Jornal DR1

O Cantador de Histórias: Um amor em fuga no Mercadão de São Paulo

HS 29 NO MERCADÃO DE SP

Era 25 de janeiro de 2012, um dia simbólico: aniversário da cidade de São Paulo. Enquanto a metrópole despertava preguiçosamente, o grupo Serenata & Cia se preparava para uma missão especial. Joana havia nos procurado semanas antes, com os olhos brilhando de amor e ansiedade. “Quero que José saiba o quanto ele é especial no dia do aniversário dele. Ele merece algo inesquecível.”

Joana escolheu o Mercadão como cenário para a homenagem porque o via como um templo icônico da cidade, um lugar que representava a alma paulistana com sua mistura de tradições, sabores e histórias, e também por ser o lugar onde José trabalhava.

Acordamos às 4h30, e, com um friozinho na barriga, seguimos rumo ao Mercadão. O sol ainda despontava tímido quando entramos naquelas arcadas repletas de aromas e cores. Os primeiros comerciantes, intrigados, nos observavam com sorrisos curiosos, enquanto afinamos o violão e aquecemos as vozes. Tudo parecia correr bem — até que José apareceu.

Ele estava organizando os produtos de sua loja, quando percebeu nosso movimento. Sua expressão transpareceu um misto de surpresa e pânico. Assim que entendeu o que estava para acontecer, largou tudo e disparou corredor afora. Ficamos atônitos por um momento, mas logo a missão falou mais alto. Saímos em seu encalço, pedindo pra nos ouvir enquanto clientes e lojistas riam, criando uma cena digna de uma comédia pastelão.

“José! Espera! Temos uma mensagem especial pra vc e é da Joana,                                      Ele, sem olhar para trás, gritou de volta: “Eu não pedi nada disso, me deixem em paz!”

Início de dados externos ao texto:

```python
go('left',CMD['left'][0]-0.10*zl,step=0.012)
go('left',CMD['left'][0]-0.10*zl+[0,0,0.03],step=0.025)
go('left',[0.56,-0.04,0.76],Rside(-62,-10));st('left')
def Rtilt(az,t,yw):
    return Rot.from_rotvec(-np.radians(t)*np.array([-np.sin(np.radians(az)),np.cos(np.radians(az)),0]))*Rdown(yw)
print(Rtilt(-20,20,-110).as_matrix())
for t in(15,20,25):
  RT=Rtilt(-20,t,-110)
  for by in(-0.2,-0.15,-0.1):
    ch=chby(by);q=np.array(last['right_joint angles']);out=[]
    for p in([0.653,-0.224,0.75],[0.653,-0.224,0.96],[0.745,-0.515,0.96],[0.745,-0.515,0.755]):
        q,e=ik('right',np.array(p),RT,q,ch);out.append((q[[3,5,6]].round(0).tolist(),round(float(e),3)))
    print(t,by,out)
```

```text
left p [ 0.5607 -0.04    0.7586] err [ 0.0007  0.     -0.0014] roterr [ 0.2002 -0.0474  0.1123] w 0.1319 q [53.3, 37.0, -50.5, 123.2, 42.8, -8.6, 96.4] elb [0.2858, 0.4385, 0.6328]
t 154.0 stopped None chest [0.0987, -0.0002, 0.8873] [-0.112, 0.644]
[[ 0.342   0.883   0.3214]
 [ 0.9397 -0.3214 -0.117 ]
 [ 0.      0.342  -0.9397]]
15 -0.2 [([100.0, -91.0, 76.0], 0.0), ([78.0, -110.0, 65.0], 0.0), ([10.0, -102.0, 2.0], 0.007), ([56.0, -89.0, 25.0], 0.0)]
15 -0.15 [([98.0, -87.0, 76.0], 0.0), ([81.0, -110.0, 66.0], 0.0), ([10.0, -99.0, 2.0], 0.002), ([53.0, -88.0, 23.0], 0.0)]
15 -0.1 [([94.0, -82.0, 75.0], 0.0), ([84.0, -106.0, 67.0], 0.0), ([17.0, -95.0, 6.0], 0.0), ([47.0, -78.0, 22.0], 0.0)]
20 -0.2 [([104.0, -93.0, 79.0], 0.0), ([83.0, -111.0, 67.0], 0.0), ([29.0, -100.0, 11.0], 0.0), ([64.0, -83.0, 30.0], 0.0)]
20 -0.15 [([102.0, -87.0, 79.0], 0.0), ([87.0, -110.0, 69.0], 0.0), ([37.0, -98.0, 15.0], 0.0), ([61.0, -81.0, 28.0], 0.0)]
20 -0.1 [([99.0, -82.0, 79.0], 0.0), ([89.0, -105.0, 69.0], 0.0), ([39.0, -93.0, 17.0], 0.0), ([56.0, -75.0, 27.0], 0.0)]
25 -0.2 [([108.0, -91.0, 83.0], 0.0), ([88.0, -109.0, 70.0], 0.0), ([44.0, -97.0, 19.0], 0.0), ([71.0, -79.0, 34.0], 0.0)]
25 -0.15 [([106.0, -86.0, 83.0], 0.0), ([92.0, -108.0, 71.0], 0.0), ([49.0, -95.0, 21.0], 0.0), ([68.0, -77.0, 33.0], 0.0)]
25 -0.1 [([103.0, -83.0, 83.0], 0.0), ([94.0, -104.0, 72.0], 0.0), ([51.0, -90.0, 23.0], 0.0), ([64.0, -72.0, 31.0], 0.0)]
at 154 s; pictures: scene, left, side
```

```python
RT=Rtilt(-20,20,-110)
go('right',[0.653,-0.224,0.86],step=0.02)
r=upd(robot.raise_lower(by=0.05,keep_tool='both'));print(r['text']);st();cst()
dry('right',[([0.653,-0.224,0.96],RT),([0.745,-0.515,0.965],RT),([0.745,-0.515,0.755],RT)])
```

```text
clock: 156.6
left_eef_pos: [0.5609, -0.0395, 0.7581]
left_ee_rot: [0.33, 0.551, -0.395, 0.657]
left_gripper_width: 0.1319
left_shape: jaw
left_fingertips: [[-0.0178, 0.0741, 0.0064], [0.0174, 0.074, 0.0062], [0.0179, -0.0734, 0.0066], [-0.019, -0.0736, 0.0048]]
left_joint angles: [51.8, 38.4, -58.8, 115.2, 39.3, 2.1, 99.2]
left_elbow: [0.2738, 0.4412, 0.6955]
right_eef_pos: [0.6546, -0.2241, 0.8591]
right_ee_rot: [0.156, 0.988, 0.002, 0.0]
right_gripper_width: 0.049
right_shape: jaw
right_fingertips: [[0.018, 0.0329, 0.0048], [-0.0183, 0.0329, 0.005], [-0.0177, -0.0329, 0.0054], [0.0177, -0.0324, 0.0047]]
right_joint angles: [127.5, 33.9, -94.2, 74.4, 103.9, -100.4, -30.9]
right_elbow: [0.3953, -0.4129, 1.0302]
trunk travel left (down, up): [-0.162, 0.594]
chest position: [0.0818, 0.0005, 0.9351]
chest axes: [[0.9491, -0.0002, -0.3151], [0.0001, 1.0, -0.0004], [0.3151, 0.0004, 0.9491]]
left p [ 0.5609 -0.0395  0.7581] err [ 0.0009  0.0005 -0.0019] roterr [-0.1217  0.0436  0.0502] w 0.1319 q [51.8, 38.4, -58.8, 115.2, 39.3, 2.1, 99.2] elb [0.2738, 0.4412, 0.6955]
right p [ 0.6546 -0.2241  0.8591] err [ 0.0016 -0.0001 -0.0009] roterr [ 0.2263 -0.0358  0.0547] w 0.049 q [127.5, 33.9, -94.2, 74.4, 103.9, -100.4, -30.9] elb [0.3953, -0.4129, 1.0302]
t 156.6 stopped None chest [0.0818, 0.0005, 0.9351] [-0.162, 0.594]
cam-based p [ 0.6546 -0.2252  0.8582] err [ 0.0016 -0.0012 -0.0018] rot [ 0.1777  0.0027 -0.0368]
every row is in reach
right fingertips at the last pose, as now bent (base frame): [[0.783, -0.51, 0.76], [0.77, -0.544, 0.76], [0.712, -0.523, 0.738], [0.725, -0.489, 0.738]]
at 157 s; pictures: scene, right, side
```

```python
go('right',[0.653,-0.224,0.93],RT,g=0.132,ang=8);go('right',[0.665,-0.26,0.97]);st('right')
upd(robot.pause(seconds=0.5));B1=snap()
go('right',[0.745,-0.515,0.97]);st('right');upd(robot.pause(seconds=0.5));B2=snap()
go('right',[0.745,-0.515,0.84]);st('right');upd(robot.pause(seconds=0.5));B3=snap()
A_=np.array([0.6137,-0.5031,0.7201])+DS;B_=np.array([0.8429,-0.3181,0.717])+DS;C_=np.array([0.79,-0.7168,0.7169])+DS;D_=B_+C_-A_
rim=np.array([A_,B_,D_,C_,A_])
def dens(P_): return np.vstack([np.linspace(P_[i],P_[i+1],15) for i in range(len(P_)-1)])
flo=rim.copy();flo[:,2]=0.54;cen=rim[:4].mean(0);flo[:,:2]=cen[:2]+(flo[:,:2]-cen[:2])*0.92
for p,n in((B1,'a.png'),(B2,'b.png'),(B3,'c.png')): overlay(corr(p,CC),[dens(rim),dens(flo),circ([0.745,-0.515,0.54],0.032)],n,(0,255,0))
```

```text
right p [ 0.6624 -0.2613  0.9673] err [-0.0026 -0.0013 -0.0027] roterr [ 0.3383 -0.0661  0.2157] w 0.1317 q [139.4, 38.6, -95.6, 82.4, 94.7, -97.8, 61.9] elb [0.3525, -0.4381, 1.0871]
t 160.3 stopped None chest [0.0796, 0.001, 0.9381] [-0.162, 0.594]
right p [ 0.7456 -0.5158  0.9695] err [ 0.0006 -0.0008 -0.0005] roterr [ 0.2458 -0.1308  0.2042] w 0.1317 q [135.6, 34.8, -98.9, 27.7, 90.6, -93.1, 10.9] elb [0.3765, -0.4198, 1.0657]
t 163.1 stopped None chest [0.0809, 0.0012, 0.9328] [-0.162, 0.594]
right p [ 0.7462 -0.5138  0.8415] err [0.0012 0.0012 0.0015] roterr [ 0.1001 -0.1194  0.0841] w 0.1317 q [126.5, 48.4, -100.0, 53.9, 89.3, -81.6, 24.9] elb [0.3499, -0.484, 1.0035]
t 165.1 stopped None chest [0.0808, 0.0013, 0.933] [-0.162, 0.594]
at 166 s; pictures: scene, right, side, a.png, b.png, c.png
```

Por minutos que pareciam eternos, rodamos pelos corredores — ele fugindo, nós insistindo, e os espectadores, entre risos e celulares erguidos, assistindo ao inusitado espetáculo. Finalmente, exaustos, desistimos. Retornamos à loja onde Joana nos esperava. Ela estava lá, desolada, com os olhos marejados. “Eu não consigo acreditar que ele fez isso”, sussurrou, enquanto a realidade do momento se acomodava no ar pesado de decepção.

Dias depois, soubemos que José e Joana haviam se separado. Segundo ela, aquele dia escancarou o que vinha sendo abafado: a falta de reciprocidade. “Eu quis demonstrar meu amor, mas percebi que talvez ele nunca tenha se importado tanto quanto eu.”

Ainda assim, naquele momento crítico, algo profundo surgiu. É estranho pensar como uma homenagem romântica pode virar um espelho para as relações. No fundo, não se trata apenas de uma serenata. Trata-se de se permitir ser vulnerável, de aceitar o amor que nos é dado e retribuí-lo à altura. Talvez José tenha fugido não só da música, mas também da responsabilidade de amar de volta com a mesma intensidade.

Enquanto guardávamos nossos instrumentos, um dos lojistas comentou: “Vocês trouxeram um pouco de poesia para o Mercadão. Mesmo que ele tenha fugido, foi inesquecível.” E talvez essa seja a essência da vida em São Paulo: é intensa, confusa, mas cheia de histórias para serem preservadas.

Assim como o aniversário da cidade, aquele dia deixou sua marca. Afinal, é nos momentos mais inusitados que encontramos a beleza e a verdade — ainda que seja em meio a corredores, risadas e um amor que escolheu não ficar.